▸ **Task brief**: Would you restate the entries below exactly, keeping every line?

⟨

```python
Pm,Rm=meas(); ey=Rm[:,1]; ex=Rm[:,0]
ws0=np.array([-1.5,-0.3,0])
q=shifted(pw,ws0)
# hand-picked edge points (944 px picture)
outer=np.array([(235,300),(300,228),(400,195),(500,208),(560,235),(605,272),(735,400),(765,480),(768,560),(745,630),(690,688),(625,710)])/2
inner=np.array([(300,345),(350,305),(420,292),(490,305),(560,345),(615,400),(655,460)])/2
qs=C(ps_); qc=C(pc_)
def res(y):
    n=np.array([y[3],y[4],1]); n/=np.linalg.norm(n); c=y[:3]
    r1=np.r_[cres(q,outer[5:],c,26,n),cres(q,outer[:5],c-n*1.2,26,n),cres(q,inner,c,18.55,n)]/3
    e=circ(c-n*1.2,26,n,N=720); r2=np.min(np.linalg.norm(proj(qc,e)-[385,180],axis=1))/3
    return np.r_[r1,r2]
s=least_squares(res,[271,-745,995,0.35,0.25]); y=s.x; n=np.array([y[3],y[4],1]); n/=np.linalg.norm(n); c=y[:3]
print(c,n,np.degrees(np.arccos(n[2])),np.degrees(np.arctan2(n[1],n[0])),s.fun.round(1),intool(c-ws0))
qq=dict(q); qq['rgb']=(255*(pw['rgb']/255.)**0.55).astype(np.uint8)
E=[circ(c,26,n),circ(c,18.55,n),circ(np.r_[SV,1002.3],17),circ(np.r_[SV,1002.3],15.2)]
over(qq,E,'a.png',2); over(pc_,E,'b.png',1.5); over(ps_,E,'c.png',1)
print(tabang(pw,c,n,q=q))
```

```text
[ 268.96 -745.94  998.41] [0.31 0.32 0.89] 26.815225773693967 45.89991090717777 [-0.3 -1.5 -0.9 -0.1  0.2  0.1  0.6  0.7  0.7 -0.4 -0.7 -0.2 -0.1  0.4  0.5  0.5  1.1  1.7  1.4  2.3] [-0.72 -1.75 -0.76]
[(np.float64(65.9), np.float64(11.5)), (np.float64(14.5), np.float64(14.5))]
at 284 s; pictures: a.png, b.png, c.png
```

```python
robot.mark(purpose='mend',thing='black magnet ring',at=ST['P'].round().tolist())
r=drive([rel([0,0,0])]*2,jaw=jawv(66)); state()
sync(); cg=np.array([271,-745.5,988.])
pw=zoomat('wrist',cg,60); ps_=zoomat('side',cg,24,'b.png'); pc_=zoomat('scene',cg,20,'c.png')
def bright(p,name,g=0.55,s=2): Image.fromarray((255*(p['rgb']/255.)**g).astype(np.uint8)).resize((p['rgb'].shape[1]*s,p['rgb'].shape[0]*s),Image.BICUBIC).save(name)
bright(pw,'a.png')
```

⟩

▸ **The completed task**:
```python
Pm,Rm=meas(); ey=Rm[:,1]; ex=Rm[:,0]
ws0=np.array([-1.5,-0.3,0])
q=shifted(pw,ws0)
# hand-picked edge points (944 px picture)
outer=np.array([(235,300),(300,228),(400,195),(500,208),(560,235),(605,272),(735,400),(765,480),(768,560),(745,630),(690,688),(625,710)])/2
inner=np.array([(300,345),(350,305),(420,292),(490,305),(560,345),(615,400),(655,460)])/2
qs=C(ps_); qc=C(pc_)
def res(y):
    n=np.array([y[3],y[4],1]); n/=np.linalg.norm(n); c=y[:3]
    r1=np.r_[cres(q,outer[5:],c,26,n),cres(q,outer[:5],c-n*1.2,26,n),cres(q,inner,c,18.55,n)]/3
    e=circ(c-n*1.2,26,n,N=720); r2=np.min(np.linalg.norm(proj(qc,e)-[385,180],axis=1))/3
    return np.r_[r1,r2]
s=least_squares(res,[271,-745,995,0.35,0.25]); y=s.x; n=np.array([y[3],y[4],1]); n/=np.linalg.norm(n); c=y[:3]
print(c,n,np.degrees(np.arccos(n[2])),np.degrees(np.arctan2(n[1],n[0])),s.fun.round(1),intool(c-ws0))
qq=dict(q); qq['rgb']=(255*(pw['rgb']/255.)**0.55).astype(np.uint8)
E=[circ(c,26,n),circ(c,18.55,n),circ(np.r_[SV,1002.3],17),circ(np.r_[SV,1002.3],15.2)]
over(qq,E,'a.png',2); over(pc_,E,'b.png',1.5); over(ps_,E,'c.png',1)
print(tabang(pw,c,n,q=q))
```

```text
[ 268.96 -745.94  998.41] [0.31 0.32 0.89] 26.815225773693967 45.89991090717777 [-0.3 -1.5 -0.9 -0.1  0.2  0.1  0.6  0.7  0.7 -0.4 -0.7 -0.2 -0.1  0.4  0.5  0.5  1.1  1.7  1.4  2.3] [-0.72 -1.75 -0.76]
[(np.float64(65.9), np.float64(11.5)), (np.float64(14.5), np.float64(14.5))]
at 284 s; pictures: a.png, b.png, c.png
```

```python
robot.mark(purpose='mend',thing='black magnet ring',at=ST['P'].round().tolist())
r=drive([rel([0,0,0])]*2,jaw=jawv(66)); state()
sync(); cg=np.array([271,-745.5,988.])
pw=zoomat('wrist',cg,60); ps_=zoomat('side',cg,24,'b.png'); pc_=zoomat('scene',cg,20,'c.png')
def bright(p,name,g=0.55,s=2): Image.fromarray((255*(p['rgb']/255.)**g).astype(np.uint8)).resize((p['rgb'].shape[1]*s,p['rgb'].shape[0]*s),Image.BICUBIC).save(name)
bright(pw,'a.png')
```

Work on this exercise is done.